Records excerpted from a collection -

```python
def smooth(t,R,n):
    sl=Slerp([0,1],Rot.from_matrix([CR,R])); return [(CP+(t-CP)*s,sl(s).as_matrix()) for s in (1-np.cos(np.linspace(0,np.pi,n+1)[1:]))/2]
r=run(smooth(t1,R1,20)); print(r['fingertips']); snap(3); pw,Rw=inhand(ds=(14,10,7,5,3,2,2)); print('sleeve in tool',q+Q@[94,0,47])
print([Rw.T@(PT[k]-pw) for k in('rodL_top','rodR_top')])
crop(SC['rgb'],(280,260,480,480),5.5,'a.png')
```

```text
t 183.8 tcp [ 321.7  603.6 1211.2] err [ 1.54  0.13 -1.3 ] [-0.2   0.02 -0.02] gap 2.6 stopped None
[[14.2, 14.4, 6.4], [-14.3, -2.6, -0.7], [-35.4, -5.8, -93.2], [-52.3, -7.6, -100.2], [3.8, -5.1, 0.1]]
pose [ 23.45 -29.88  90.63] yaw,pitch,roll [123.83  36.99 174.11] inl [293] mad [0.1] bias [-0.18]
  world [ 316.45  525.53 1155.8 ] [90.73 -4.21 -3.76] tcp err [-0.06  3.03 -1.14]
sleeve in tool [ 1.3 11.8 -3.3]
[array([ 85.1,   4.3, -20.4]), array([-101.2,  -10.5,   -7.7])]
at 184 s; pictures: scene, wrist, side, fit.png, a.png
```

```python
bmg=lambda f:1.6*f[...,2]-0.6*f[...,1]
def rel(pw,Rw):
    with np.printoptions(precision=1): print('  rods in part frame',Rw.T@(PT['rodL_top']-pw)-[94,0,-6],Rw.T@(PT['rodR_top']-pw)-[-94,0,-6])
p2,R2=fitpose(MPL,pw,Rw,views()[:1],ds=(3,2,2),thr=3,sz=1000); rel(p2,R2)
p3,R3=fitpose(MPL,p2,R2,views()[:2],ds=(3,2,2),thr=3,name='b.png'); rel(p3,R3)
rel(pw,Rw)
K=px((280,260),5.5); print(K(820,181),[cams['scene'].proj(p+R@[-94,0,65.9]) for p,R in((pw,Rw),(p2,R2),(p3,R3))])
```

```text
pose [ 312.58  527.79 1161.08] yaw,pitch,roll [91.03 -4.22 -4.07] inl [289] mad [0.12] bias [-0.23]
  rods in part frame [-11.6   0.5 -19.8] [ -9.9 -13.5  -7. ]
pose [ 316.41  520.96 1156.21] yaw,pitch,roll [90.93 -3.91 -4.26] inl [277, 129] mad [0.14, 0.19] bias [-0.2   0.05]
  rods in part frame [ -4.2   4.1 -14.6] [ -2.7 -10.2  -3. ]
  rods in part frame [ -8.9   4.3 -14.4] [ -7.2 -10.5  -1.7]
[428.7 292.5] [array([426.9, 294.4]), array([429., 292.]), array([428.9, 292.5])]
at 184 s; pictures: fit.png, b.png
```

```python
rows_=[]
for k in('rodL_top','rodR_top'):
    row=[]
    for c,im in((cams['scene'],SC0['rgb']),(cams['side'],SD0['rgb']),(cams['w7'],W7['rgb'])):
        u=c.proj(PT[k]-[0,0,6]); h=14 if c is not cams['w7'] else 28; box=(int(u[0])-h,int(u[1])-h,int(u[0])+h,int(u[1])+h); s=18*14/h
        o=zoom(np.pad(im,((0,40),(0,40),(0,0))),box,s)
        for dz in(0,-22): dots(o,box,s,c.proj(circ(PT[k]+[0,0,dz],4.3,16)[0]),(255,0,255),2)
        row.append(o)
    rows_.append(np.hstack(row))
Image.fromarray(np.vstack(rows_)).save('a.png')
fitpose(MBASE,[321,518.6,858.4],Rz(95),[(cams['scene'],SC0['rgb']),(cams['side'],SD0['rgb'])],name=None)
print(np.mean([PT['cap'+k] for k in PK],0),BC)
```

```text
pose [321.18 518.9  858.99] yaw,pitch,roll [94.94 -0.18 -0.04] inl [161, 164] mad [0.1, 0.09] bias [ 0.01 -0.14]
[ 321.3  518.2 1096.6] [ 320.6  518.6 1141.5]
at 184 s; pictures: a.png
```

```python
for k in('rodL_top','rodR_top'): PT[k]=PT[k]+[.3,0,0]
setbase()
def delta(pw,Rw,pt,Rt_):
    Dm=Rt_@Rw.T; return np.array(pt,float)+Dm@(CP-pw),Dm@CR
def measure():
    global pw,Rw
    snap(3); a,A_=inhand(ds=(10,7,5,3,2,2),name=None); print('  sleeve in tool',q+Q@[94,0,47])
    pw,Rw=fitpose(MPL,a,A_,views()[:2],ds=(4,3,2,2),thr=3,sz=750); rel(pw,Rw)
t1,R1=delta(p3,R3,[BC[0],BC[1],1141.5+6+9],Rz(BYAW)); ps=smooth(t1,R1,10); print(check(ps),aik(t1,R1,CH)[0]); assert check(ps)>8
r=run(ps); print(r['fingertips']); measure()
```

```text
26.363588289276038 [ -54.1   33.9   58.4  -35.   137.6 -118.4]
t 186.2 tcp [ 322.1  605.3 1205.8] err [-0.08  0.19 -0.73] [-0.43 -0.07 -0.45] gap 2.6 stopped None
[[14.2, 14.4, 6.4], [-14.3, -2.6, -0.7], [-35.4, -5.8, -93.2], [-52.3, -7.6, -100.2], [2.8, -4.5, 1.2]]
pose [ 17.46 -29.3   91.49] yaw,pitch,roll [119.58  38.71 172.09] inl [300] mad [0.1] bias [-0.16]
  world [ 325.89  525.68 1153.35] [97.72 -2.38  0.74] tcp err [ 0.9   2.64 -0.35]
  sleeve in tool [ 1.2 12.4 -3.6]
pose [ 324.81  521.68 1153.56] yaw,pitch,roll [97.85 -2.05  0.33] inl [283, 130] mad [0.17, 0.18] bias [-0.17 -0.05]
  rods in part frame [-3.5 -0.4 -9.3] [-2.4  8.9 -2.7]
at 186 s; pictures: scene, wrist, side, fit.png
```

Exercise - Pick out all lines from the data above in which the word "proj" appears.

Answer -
K=px((280,260),5.5); print(K(820,181),[cams['scene'].proj(p+R@[-94,0,65.9]) for p,R in((pw,Rw),(p2,R2),(p3,R3))])
        u=c.proj(PT[k]-[0,0,6]); h=14 if c is not cams['w7'] else 28; box=(int(u[0])-h,int(u[1])-h,int(u[0])+h,int(u[1])+h); s=18*14/h
        for dz in(0,-22): dots(o,box,s,c.proj(circ(PT[k]+[0,0,dz],4.3,16)[0]),(255,0,255),2)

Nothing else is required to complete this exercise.